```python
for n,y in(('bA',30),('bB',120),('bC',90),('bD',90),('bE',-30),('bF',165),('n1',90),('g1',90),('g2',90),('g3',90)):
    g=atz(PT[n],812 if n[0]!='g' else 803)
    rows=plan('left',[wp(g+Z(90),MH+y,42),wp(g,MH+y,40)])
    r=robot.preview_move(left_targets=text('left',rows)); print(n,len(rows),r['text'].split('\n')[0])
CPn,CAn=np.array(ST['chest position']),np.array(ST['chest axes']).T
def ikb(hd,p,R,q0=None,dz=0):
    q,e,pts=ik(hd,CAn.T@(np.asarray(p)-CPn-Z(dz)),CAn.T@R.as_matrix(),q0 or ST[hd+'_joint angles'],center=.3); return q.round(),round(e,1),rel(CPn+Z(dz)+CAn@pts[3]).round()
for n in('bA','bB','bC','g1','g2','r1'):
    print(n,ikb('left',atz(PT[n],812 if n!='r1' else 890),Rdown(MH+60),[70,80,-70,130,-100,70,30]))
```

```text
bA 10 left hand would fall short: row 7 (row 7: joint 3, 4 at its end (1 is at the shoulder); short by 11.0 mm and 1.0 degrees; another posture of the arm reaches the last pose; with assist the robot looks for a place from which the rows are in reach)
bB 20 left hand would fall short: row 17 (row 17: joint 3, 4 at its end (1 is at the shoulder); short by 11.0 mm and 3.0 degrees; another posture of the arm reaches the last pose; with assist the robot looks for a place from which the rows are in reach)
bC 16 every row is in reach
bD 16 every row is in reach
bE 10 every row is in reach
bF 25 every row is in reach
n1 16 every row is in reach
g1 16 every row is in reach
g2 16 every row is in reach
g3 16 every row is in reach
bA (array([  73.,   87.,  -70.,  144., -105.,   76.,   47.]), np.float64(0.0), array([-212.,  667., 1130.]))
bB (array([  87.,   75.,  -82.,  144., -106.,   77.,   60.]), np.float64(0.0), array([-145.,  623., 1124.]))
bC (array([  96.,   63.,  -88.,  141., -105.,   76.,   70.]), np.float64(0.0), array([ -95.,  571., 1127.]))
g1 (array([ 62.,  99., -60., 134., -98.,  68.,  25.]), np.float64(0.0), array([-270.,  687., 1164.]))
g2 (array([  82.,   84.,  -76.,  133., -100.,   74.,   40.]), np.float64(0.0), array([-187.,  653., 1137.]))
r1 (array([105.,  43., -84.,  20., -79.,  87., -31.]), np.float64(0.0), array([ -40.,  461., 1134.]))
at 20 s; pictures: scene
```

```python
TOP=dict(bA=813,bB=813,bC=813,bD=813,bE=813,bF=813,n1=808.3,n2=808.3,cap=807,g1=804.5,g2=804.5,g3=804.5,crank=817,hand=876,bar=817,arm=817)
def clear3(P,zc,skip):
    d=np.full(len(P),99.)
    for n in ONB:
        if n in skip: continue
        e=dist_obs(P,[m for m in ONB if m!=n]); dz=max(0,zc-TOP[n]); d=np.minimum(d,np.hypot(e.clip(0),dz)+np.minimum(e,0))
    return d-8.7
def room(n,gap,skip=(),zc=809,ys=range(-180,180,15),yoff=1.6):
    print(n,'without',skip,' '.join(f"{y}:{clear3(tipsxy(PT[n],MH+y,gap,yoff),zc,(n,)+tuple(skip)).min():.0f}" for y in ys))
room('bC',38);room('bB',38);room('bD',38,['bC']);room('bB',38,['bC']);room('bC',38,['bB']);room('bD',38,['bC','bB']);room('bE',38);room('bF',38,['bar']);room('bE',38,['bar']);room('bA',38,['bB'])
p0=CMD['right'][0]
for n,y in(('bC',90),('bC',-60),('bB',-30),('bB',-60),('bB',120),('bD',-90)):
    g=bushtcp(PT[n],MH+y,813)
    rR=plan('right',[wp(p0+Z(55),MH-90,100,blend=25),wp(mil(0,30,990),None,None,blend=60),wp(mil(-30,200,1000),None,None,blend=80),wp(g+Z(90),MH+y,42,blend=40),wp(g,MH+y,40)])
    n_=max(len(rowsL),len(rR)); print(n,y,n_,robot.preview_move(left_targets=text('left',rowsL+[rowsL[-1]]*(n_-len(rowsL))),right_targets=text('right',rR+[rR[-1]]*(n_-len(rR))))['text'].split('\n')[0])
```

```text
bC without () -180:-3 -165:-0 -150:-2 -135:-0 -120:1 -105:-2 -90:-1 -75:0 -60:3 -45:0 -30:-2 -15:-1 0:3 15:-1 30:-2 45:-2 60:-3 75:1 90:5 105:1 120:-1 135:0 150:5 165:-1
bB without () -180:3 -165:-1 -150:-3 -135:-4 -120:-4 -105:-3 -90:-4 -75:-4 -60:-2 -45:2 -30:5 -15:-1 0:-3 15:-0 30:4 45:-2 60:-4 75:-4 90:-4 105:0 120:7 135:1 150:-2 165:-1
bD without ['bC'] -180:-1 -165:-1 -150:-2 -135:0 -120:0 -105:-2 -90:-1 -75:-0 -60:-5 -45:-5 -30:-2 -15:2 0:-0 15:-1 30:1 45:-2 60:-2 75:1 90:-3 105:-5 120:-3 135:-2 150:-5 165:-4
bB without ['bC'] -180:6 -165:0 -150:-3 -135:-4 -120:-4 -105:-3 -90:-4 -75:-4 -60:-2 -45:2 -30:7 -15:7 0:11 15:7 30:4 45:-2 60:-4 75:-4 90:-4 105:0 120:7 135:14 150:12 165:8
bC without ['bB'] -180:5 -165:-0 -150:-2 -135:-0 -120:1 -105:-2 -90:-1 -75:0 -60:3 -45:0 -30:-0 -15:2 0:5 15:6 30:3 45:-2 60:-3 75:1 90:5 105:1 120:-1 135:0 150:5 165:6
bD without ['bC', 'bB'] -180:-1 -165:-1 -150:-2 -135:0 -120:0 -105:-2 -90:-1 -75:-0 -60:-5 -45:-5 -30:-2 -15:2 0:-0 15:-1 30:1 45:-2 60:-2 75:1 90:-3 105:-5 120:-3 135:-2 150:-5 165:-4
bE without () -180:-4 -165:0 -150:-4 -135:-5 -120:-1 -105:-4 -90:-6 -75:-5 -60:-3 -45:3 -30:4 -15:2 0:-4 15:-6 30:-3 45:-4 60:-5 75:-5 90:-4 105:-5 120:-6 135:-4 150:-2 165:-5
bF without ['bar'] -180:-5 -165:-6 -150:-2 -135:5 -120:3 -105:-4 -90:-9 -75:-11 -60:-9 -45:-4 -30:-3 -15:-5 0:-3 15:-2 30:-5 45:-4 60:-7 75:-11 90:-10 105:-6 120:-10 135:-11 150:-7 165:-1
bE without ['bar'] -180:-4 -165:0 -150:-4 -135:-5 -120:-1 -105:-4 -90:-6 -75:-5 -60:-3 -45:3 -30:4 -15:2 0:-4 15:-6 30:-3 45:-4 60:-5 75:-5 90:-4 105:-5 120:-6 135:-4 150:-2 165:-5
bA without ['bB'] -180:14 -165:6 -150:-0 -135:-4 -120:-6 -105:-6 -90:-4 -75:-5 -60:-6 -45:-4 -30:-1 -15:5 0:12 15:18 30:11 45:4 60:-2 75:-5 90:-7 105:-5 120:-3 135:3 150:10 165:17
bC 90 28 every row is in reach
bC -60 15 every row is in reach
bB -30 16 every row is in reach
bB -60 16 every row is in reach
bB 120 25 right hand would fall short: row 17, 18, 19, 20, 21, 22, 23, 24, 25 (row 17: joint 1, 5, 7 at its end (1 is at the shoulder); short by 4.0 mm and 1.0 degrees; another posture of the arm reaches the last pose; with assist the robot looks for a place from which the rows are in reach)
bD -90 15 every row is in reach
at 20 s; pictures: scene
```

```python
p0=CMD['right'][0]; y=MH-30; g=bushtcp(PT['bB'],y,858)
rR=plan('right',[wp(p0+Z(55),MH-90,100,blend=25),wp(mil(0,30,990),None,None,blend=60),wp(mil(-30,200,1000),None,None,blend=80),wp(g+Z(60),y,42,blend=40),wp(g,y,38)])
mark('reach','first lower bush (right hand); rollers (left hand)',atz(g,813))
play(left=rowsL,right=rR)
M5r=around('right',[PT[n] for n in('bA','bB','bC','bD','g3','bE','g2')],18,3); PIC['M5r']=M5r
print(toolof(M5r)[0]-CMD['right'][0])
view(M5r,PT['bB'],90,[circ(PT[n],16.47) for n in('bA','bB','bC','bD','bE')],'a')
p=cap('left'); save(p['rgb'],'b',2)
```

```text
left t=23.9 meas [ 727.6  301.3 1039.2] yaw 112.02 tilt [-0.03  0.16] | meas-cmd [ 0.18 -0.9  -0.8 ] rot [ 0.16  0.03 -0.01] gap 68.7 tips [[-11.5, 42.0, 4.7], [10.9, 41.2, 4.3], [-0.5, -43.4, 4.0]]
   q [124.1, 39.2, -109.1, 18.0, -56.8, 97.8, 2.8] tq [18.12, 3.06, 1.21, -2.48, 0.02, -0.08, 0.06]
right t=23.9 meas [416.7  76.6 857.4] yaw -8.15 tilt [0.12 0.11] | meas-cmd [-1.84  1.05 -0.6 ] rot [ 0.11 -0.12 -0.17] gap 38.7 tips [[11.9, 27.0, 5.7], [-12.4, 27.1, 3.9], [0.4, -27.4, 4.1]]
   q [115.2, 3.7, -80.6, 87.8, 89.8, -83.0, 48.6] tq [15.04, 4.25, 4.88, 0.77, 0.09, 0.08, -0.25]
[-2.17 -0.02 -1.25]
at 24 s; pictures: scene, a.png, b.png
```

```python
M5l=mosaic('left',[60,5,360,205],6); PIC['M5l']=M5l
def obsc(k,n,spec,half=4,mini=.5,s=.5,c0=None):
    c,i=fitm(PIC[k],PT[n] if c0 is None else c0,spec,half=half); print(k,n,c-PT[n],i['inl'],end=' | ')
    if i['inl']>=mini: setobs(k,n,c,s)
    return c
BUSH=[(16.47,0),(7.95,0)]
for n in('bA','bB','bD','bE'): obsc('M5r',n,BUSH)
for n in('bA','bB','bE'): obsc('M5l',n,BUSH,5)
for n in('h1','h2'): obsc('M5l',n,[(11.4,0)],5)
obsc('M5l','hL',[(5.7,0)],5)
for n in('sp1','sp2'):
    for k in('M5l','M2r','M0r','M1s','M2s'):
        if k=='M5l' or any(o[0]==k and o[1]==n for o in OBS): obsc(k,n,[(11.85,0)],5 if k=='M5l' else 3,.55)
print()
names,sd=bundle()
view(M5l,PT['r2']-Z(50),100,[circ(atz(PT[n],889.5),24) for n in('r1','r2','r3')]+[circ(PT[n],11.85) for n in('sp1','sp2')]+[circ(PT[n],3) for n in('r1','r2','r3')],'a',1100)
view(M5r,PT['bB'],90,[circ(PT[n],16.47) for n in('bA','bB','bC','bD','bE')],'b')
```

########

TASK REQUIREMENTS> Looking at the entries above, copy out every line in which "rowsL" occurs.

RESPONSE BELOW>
    n_=max(len(rowsL),len(rR)); print(n,y,n_,robot.preview_move(left_targets=text('left',rowsL+[rowsL[-1]]*(n_-len(rowsL))),right_targets=text('right',rR+[rR[-1]]*(n_-len(rR))))['text'].split('\n')[0])
play(left=rowsL,right=rR)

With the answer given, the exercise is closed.